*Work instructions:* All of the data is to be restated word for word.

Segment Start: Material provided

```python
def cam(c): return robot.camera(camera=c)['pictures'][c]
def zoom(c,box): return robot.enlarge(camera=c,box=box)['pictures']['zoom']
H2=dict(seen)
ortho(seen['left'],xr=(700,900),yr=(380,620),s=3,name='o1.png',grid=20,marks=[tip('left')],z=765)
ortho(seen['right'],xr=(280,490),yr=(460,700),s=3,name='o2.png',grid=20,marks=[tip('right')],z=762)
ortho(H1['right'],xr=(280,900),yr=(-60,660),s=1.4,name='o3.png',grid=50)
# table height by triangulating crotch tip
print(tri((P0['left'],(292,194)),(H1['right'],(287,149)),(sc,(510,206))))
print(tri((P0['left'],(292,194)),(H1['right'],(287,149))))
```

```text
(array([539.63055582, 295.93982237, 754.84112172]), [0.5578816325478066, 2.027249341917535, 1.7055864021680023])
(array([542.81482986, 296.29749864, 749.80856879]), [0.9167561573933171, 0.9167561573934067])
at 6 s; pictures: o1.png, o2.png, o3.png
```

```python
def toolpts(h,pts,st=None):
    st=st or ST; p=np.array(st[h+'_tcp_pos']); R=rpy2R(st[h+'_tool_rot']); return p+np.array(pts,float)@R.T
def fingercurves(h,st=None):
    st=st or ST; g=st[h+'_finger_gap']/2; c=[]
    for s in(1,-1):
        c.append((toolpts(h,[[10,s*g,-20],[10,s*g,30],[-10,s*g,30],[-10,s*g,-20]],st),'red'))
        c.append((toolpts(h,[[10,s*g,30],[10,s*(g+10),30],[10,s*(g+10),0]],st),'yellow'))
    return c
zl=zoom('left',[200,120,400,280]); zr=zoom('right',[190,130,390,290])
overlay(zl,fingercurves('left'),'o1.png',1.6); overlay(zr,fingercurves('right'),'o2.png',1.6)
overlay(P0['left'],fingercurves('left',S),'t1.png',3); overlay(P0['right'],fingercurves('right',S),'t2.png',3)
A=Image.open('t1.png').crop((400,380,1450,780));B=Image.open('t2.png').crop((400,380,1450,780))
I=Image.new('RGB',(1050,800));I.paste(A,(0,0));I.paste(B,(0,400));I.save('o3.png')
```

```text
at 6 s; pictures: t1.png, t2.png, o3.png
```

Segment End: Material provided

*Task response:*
```python
def cam(c): return robot.camera(camera=c)['pictures'][c]
def zoom(c,box): return robot.enlarge(camera=c,box=box)['pictures']['zoom']
H2=dict(seen)
ortho(seen['left'],xr=(700,900),yr=(380,620),s=3,name='o1.png',grid=20,marks=[tip('left')],z=765)
ortho(seen['right'],xr=(280,490),yr=(460,700),s=3,name='o2.png',grid=20,marks=[tip('right')],z=762)
ortho(H1['right'],xr=(280,900),yr=(-60,660),s=1.4,name='o3.png',grid=50)
# table height by triangulating crotch tip
print(tri((P0['left'],(292,194)),(H1['right'],(287,149)),(sc,(510,206))))
print(tri((P0['left'],(292,194)),(H1['right'],(287,149))))
```

```text
(array([539.63055582, 295.93982237, 754.84112172]), [0.5578816325478066, 2.027249341917535, 1.7055864021680023])
(array([542.81482986, 296.29749864, 749.80856879]), [0.9167561573933171, 0.9167561573934067])
at 6 s; pictures: o1.png, o2.png, o3.png
```

```python
def toolpts(h,pts,st=None):
    st=st or ST; p=np.array(st[h+'_tcp_pos']); R=rpy2R(st[h+'_tool_rot']); return p+np.array(pts,float)@R.T
def fingercurves(h,st=None):
    st=st or ST; g=st[h+'_finger_gap']/2; c=[]
    for s in(1,-1):
        c.append((toolpts(h,[[10,s*g,-20],[10,s*g,30],[-10,s*g,30],[-10,s*g,-20]],st),'red'))
        c.append((toolpts(h,[[10,s*g,30],[10,s*(g+10),30],[10,s*(g+10),0]],st),'yellow'))
    return c
zl=zoom('left',[200,120,400,280]); zr=zoom('right',[190,130,390,290])
overlay(zl,fingercurves('left'),'o1.png',1.6); overlay(zr,fingercurves('right'),'o2.png',1.6)
overlay(P0['left'],fingercurves('left',S),'t1.png',3); overlay(P0['right'],fingercurves('right',S),'t2.png',3)
A=Image.open('t1.png').crop((400,380,1450,780));B=Image.open('t2.png').crop((400,380,1450,780))
I=Image.new('RGB',(1050,800));I.paste(A,(0,0));I.paste(B,(0,400));I.save('o3.png')
```

```text
at 6 s; pictures: t1.png, t2.png, o3.png
```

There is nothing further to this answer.